Weichelt Manuela · Nationalrat · 2023-06-12
Weichelt Manuela · Nationalrat · Zug · Grüne Fraktion · 2023-06-12
Wortprotokoll
Zuerst ein paar allgemeine Bemerkungen zum Bundesgericht: Im Geschäftsjahr 2022 waren sowohl im Spruchkörper als auch in der Verwaltung und in der Organisation gewichtige Mutationen zu verzeichnen. Zur Bewältigung der hohen Eingangszahlen wurde das Steuerrecht von der Zweiten öffentlich-rechtlichen Abteilung in Lausanne zur Zweiten sozialrechtlichen Abteilung nach Luzern verschoben.
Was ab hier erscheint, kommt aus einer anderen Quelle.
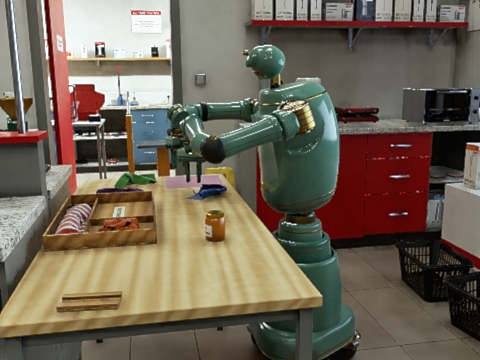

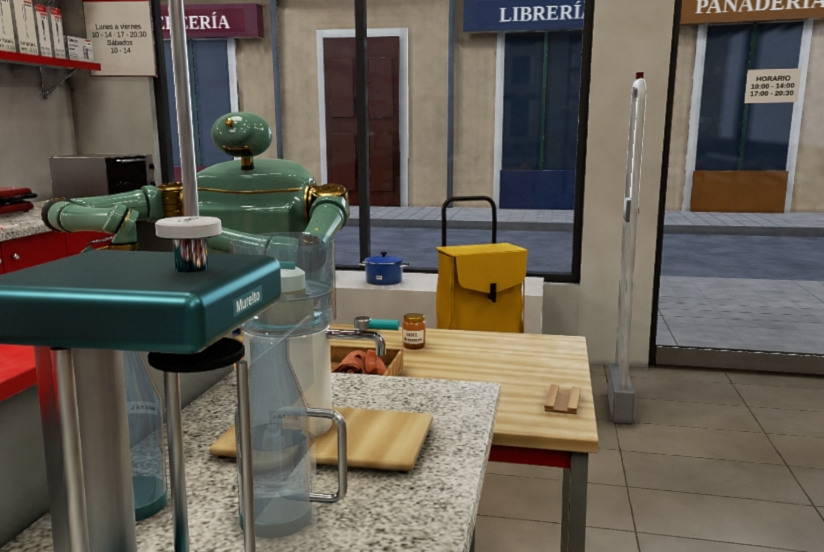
Gleichzeitig wurden die beiden sozialrechtlichen Abteilungen in "Dritte" und "Vierte öffentlich-rechtliche Abteilung" umbenannt. Mit der im letzten Jahr von uns, vom Parlament, bewilligten Erhöhung der Anzahl Richterstellen von 38 auf 40 wird im Verlauf dieses Jahres das Modell von acht Abteilungen mit je fünf Gerichtsmitgliedern mit einer zweiten strafrechtlichen Abteilung realisiert werden können.
Seit dem 1. Januar 2021 ist das Bundesgericht für die Ernennung der Mitglieder der eidgenössischen Schätzungskommissionen zuständig. Im Berichtsjahr musste die Verwaltungskommission die Gesamterneuerung dieser Kommissionen vornehmen und dabei prüfen, ob die rund 150 Mitglieder der insgesamt 13 Schätzungskreise die Wahlvoraussetzungen erfüllten - insbesondere auch deshalb, weil mit dem neuen Gesetz eine Alterslimite von 68 Jahren eingeführt wurde.
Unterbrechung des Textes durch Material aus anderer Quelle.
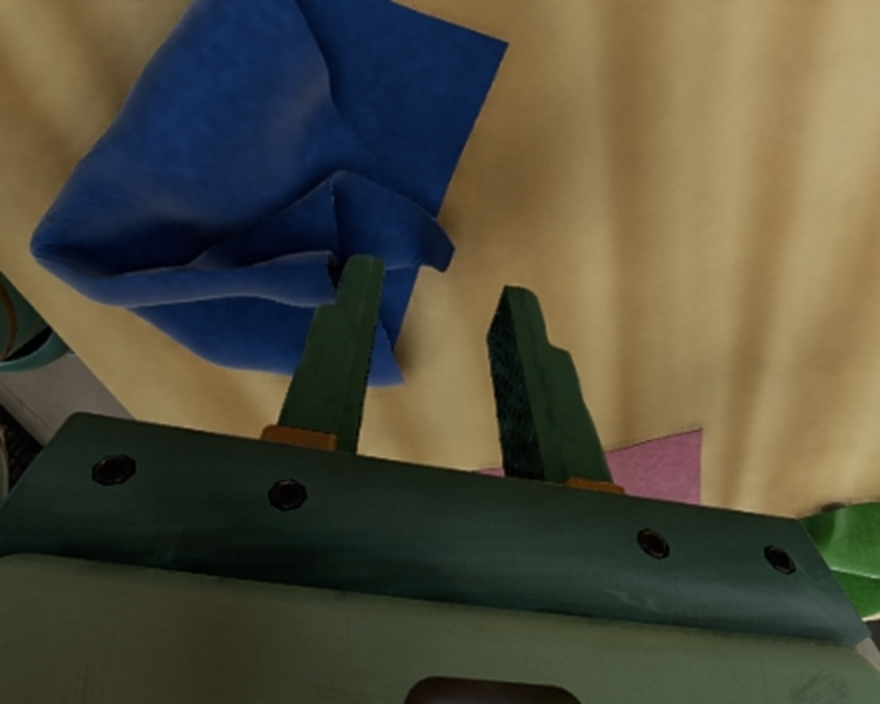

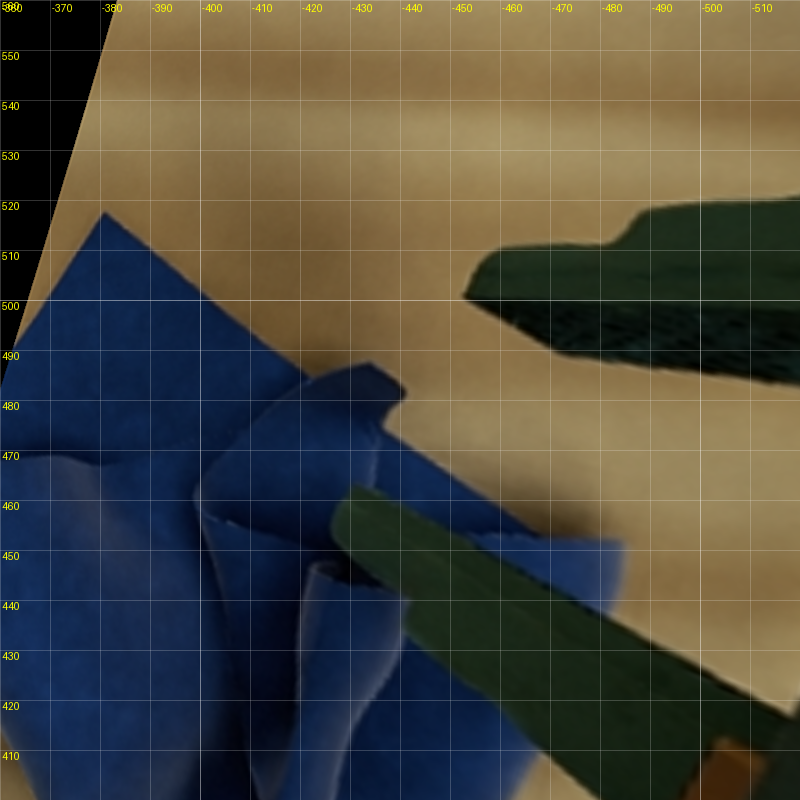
Zum Bundesgerichtsgebäude in Lausanne: Das Bundesgericht plant zusammen mit dem Bundesamt für Bauten und Logistik, das Gebäude in Lausanne ab dem Jahr 2028 einer Totalsanierung zu unterziehen, insbesondere weil es den Erdbebensicherheitsvorschriften nicht mehr entspricht. Man rechnet mit einer Umbauzeit von drei Jahren. Zurzeit ist man daran, Lösungen für die Bauzeit zu suchen und eine Vorlage an das Parlament vorzubereiten.
Nun zur Geschäftslast des Bundesgerichtes: Im Berichtsjahr gingen beim Bundesgericht 7392 neue Beschwerden ein, das sind 6,2 Prozent weniger als im Vorjahr. Leider wurden auch 5 Prozent weniger Fälle erledigt. Demnach stieg die Zahl der pendenten Fälle um 7,8 Prozent an. Zudem erhöhte sich die durchschnittliche Erledigungsdauer pro Fall. Die Verwaltungskommission hat sich intensiv mit dieser Verschlechterung der Effizienz auseinandergesetzt und[NB]wird[NB]sich[NB]auch[NB]weiterhin[NB]um[NB]die Verbesserung der Erledigungszahlen und insbesondere der Dauer der Verfahren kümmern.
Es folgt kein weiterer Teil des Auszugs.